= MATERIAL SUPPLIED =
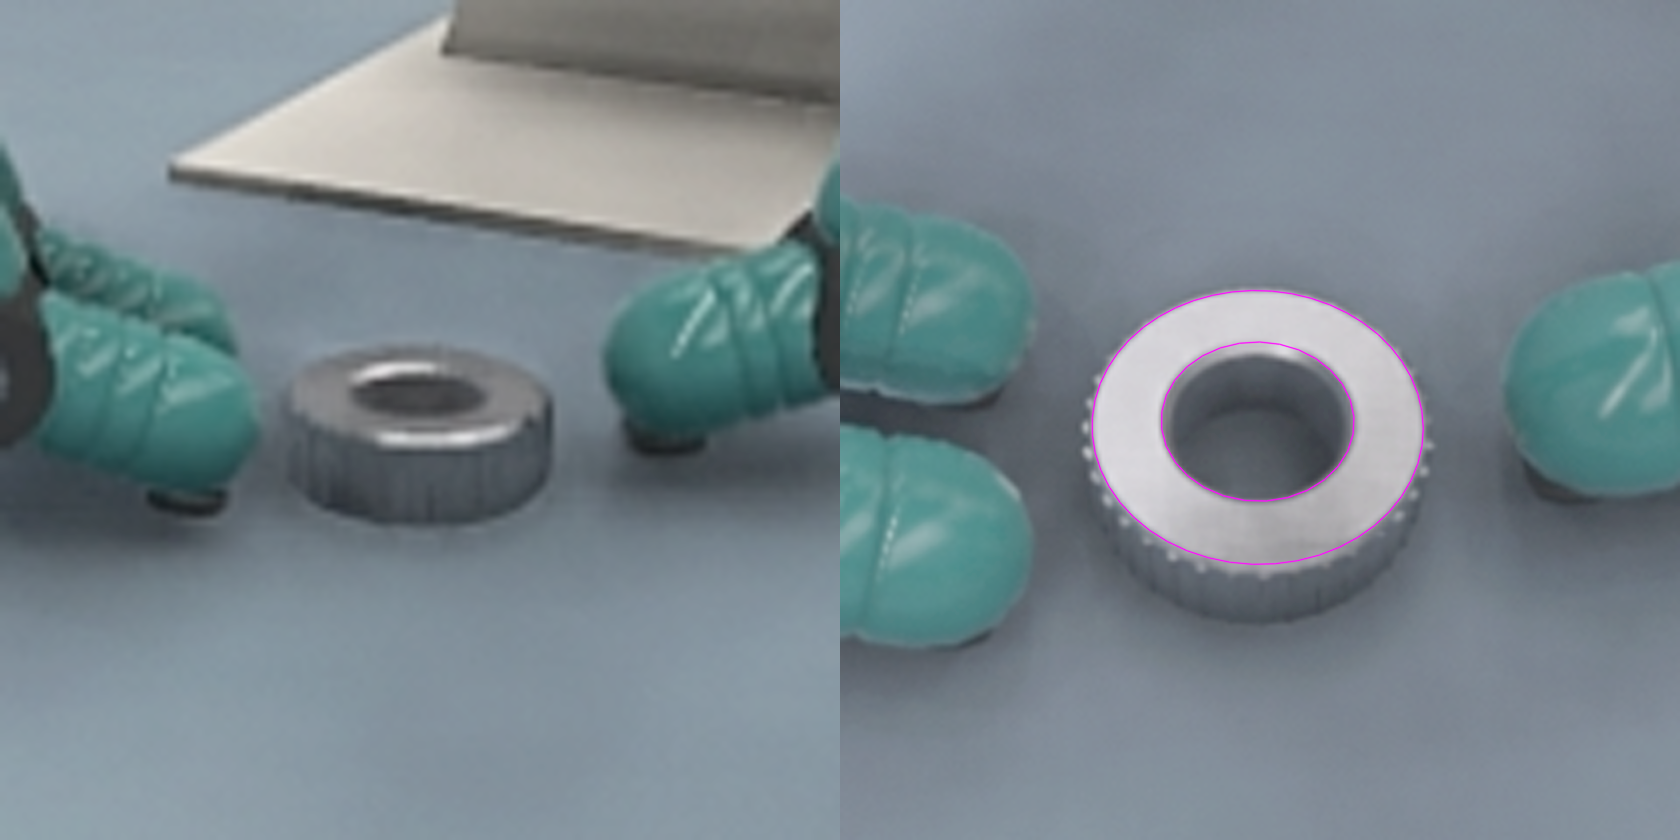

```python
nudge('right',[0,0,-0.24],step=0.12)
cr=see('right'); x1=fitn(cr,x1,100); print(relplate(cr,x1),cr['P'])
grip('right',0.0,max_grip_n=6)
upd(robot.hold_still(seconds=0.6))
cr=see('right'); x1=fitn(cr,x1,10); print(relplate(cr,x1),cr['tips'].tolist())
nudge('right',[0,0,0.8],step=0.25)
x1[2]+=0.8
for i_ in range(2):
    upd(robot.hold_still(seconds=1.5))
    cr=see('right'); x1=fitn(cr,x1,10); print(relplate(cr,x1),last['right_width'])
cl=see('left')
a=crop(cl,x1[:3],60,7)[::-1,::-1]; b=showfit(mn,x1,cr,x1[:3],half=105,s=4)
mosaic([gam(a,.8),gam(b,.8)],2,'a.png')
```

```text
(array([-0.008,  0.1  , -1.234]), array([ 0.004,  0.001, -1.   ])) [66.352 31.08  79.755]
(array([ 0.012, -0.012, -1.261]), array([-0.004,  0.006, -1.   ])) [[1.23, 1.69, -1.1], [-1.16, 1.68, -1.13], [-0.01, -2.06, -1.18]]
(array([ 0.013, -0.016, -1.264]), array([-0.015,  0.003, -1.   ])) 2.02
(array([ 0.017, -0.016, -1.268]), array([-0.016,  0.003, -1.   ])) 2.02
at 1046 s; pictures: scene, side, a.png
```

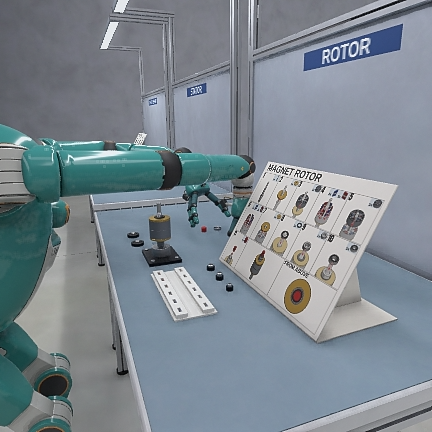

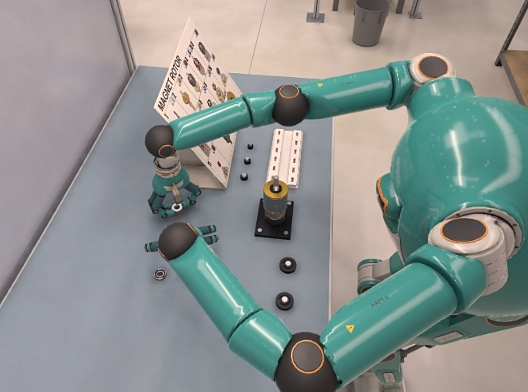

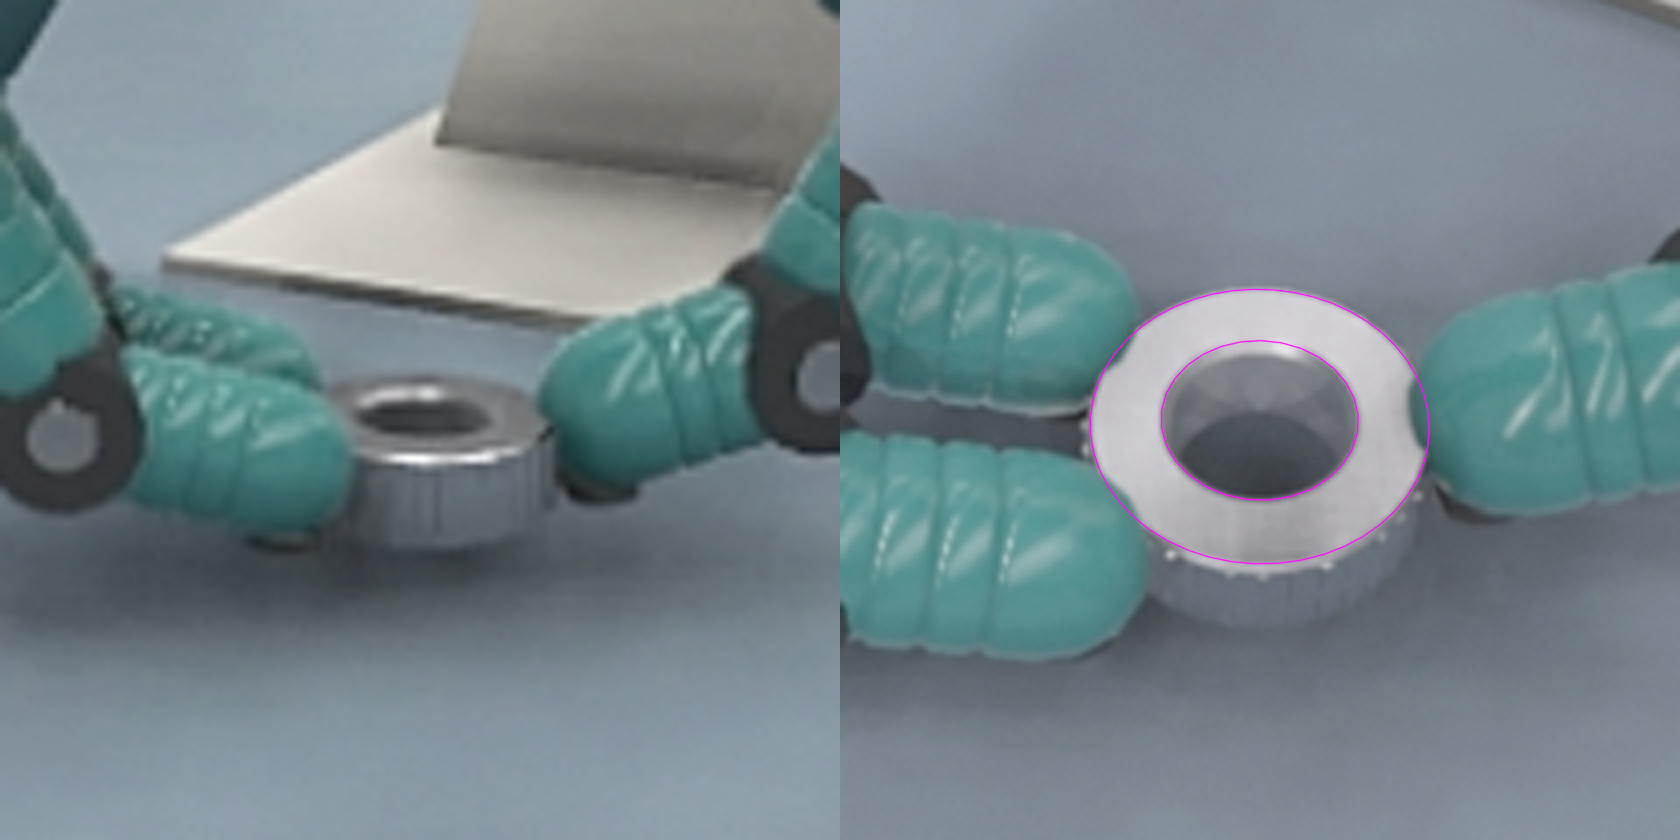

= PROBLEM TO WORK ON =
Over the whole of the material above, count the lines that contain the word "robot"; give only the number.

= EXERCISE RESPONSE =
2